Она выпорхнула из комнаты и застучала каблучками по лестнице, оставив Алексея удивляться обстановке, в которую он попал.
В комнату Дины снесли, по-видимому, все самое ценное в доме: большие, как шкаф, часы с медными гирями, похожими на снарядные стаканы, кушетку, ковер, два глубоких кресла, фисгармонию, на которой лежали ноты и толстые тома "Чтеца-декламатора", Над фисгармонией висела гитара с красным бантом на грифе. Рядом с нею - портрет Дины: глаза мечтательно устремлены в пространство, пальцы задумчиво перебирают кончик косы.
Алексей встал с кушетки и внимательно всмотрелся в фотографию. Кто она, эта девушка? Неужели враг? Что-то южное, нерусское в лице. Смуглая, нервные ноздри… Да, Соловых попался недаром! Кстати, она ни разу не вспомнила о нем. Положим, это еще можно понять. А офицеры? Может быть, ее отношения с ними и в самом деле не шли дальше простого знакомства, ухаживаний и тому подобного? А его "письмо", которое она вскрыла и прочитала?
На лестнице забарабанили каблучки. Дина вошла с двумя тарелками в руках. Алексей сидел на кушетке, где она его оставила.
- Знаете, - обескураженно сказала Дина, - самовар уже остыл. Но зато я принесла маминого печенья и яблок из нашего сада, самых вкусных.
- Вы это зря! Мне даже неловко, - произнес Алексей.
- Глупости! - Дина поставила тарелки на столик. - Ешьте, вы такого печенья еще не пробовали. Ну, берите же!
Она всунула ему в руку румяный рассыпчатый пряник с маковыми узорами, взяла с тарелки яблоко и прыгнула в кресло.
- Ну как, освоились немножко? - спросила она. - Правда, у меня неплохо?
- Даже очень… Я бы сказал, совсем, как раньше. Будто все на свете в полном порядке.

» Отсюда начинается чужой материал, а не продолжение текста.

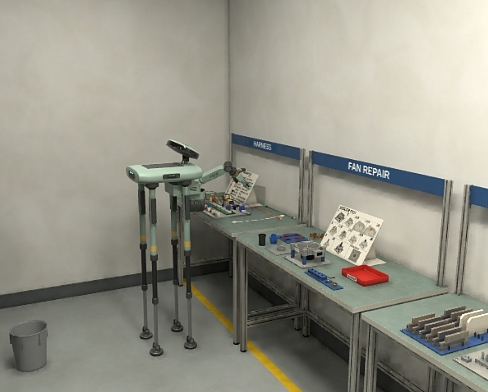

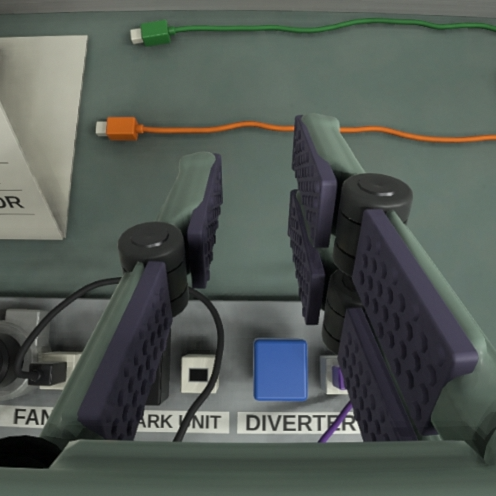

Действительно, в этой уютной комнате с занавесками, гитарой и удобной мебелью и впрямь можно было забыть, что идет война, что еще вчера только в десяти верстах от Алешек был перехвачен кавалерийский рейд белых, что через городок непрерывно движутся войска, стягиваясь для удара по Врангелю. Где-то далеко за пределами тихого мезонина остались ЧК, товарищи, Брокман, Маруся, хранящая в лямке дешевого сарафана кулечек страшного яда - защиту от девичьего позора… Перед Алексеем сидела девушка, такая непохожая на Марусю, что казалась совсем из другого мира, смотрела томно, загадочными синими глазами, и что-то тревожило в ней, что-то одновременно притягивало и заставляло постоянно быть начеку.
- Интересно вы сказали: "Как раньше"! - говорила она. - Мне и самой так кажется. Придешь вечером с почты и словно отодвигаешься на три года назад. Здесь, как на острове: кругом бушует, ревет, а у меня тихо. Какая-никакая иллюзия нормальной жизни. - Она вздыхала. - А работать приходится… Кстати, увидя вас, я подумала: такое интеллигентное лицо и - красный солдат, даже не командир! Впрочем, надо сказать, вы отлично освоились среди таких, как эти ухажеры с чубами и бантами. Как вы его осадили! Просто чудно! А вы знаете, они могли что-нибудь такое сделать с вами, у меня даже сердце упало! Вы смелый!
- Ну уж!
- Нет, правда, вы очень смелый! Их двое, а вы одни! Вы же не могли знать, что тот солдатик вступится!
- На худой конец, и нас двое, - сказал Алексей, указывая на револьвер.
- Нет, нет, не говорите, это было безрассудно! - Дина замахала руками. - А когда вы сказали, что не всегда удается сдержаться - помните, вы так сказали? - я поняла, что вы из себя представляете!
- Что же?
Дина шутливо насупилась:
- Алеша, вы заставляете меня говорить вам приятные вещи! Но я не скажу, и не рассчитывайте! Вот возьмите еще печенье и будьте довольны! - Она потянулась, схватила с тарелки пряник и бросила его на колени Алексею. Потом откинулась в кресле, положила голову на спинку. - Да, вот вы говорите: "Как раньше"… А вы помните, что была за жизнь? Театры, вечера поэзии, Игорь Северянин… А балы в дворянском собрании? Вы-то, гимназисты, положим, там не бывали. А я была! Два раза! Это незабываемо, Алеша! На всю жизнь!.. А помните, какие артисты приезжали? Розанов-Питерский - изумительный трагик!
- Конечно, помню! - сказал Алексей. Он действительно помнил афиши с этой фамилией.
- Мы с мамой ездили его смотреть. Бледный, точно выходец из потустороннего мира… Это было как раз, когда освящали новые верфи.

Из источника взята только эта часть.